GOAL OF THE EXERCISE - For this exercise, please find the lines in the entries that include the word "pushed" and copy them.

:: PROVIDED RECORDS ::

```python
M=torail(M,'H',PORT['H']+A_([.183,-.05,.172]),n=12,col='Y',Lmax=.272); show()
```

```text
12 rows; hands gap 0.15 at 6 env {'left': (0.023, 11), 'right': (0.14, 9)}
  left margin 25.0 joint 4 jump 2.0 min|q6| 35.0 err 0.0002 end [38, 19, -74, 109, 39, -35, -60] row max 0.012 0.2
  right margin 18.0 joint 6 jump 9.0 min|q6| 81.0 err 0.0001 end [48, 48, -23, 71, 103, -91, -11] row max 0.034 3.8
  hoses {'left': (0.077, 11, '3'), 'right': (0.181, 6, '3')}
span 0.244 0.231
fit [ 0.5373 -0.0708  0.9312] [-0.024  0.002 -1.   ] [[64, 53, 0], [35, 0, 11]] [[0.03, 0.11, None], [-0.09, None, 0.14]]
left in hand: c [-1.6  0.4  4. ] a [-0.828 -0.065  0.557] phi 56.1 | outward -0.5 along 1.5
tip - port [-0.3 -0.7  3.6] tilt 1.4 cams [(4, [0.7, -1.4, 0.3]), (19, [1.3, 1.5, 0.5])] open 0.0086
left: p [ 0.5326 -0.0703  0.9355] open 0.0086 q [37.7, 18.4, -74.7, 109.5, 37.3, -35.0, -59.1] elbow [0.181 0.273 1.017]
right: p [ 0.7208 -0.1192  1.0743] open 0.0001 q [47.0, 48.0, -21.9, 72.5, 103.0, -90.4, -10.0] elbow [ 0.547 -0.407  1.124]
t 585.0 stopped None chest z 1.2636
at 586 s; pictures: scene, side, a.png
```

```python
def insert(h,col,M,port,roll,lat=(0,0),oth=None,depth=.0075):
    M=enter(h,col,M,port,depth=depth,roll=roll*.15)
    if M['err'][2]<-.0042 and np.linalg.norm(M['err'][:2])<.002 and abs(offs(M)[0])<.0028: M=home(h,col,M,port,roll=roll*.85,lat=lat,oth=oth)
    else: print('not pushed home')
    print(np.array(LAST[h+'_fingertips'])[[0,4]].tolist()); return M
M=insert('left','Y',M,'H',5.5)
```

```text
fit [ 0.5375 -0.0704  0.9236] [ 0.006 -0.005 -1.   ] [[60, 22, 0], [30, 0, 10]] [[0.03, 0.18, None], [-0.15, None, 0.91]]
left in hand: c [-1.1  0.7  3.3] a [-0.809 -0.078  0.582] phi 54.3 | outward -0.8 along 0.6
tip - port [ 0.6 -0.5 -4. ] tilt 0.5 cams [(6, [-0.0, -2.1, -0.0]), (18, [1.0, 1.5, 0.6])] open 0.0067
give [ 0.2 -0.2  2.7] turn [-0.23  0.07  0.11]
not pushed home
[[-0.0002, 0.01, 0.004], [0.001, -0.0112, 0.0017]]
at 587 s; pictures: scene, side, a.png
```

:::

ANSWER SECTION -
    else: print('not pushed home')
not pushed home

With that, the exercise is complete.